Each day I live with the fact that I walked into Evan's room and found him dead in his bed. For the first eight months, I relived this moment every hour of every day, almost as if I could change it in my mind. I would have panic attacks 10-15 times a day. I later found out this was considered PTSD. I live with the fact that Evan had to be taken away for an autopsy. Nathan and I had to sit in a funeral home and pick out a casket for our precious 6-year old little boy. The word casket should never be used in the same sentence as a child's name. We had to stand next to our child in a casket for 8 hours while everyone paid their respects. We had to walk behind six men carrying our little boy in his little white casket to be taken away forever. I never thought a cemetery would become such a big part of our life. I never thought I would have to pick out a headstone for my little boy.

Our search for answers has led us to make decisions we never even imagined. We had to send Evan's blood and tissue all over the country in hopes of someone helping us. Then after many long months and little answers, I had to open a package containing the last of Evan's blood and store it in a freezer in our basement.

I get to spend the rest of my life without Evan. I also get to watch all the other kids close to his age grow up and do the things that Evan should be doing right along with them. Each morning I wake up and this nightmare has not gone away. Every picture I see of Evan reminds me of what we don't have and how unfair this is. I cry every day! This is my own self-pity. The thoughts that I have on a daily basis are enough to make anyone crazy. I was driving home the other night in the cold rain. I passed the cemetery where Evan is buried and all I could think was there was my precious little boy in the dark, cold, rain, all by himself. I don't like this new life we are living!
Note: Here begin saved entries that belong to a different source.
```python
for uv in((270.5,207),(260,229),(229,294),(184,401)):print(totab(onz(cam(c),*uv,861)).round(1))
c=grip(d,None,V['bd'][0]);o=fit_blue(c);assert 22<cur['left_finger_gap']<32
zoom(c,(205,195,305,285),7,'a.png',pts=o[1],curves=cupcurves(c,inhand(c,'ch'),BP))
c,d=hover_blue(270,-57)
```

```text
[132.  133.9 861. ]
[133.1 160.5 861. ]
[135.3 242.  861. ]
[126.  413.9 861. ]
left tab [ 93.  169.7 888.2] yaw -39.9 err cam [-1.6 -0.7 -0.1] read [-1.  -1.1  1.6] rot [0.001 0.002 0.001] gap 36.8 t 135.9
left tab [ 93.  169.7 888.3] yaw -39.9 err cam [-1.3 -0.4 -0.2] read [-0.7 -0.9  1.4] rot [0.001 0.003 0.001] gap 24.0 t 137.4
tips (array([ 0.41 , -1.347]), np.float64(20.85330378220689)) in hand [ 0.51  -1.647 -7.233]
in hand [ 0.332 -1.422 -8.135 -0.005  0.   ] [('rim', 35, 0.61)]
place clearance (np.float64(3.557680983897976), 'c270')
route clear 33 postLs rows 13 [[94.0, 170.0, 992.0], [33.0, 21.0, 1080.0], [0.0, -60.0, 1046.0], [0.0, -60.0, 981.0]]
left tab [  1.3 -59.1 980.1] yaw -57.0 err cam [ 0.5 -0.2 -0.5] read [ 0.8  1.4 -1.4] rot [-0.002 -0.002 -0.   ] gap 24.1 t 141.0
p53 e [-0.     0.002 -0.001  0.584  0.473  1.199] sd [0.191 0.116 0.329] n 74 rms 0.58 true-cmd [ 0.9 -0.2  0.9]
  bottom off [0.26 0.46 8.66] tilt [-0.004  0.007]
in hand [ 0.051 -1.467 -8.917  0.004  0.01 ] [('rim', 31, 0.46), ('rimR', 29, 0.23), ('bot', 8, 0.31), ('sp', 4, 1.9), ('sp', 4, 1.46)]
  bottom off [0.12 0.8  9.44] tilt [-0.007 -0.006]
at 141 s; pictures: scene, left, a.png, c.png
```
Through all of this, Nathan and I have learned what it means to show respect and understanding towards each other. I may not always understand why he does certain things and he may not always understand what I do, but we always respect the other's decisions. People have different ways of dealing with certain situations. Some people seem to have their own opinions as to how we should do certain things.

I am incredibly saddened by how selfish some people can truly be because we don't do what they want us to. Until you have gone through what we have and walked a day in our shoes, I don't think anyone has the right to judge us or our decisions!

Saturday, November 14, 2009

A Reason To Shop At Kohls!

Okay, so if you ever need a reason to shop at Kohls, I will give you a good one. Back in August or maybe even September, one of the girls on "Team Evan" went into the Edwardsville Kohls soliciting a donation for the benefit. They were very receptive to helping! The manager stated that she had to contact the cooperate office to see what their store could do. Kohls ended up donating $500 to SUDC in honor of Evan! That is just awesome!! I expected a small donation of maybe $50 or so, but $500 just made our day! I am so excited! That brings our grand total up to $13, 500 raised and sent to SUDC on behalf of Evan! In addition to their donation, Kohls offered to send a few employees to help at the benefit. We graciously told them that we had enough people to help. Kohls then sent a group of employees to play trivia. So, when your doing your holiday shopping, remember to shop at Kohls. When they say "Kohls Care For Kids", they really mean that!!!
"While we try and teach our children all about life, our children teach us what life is all about."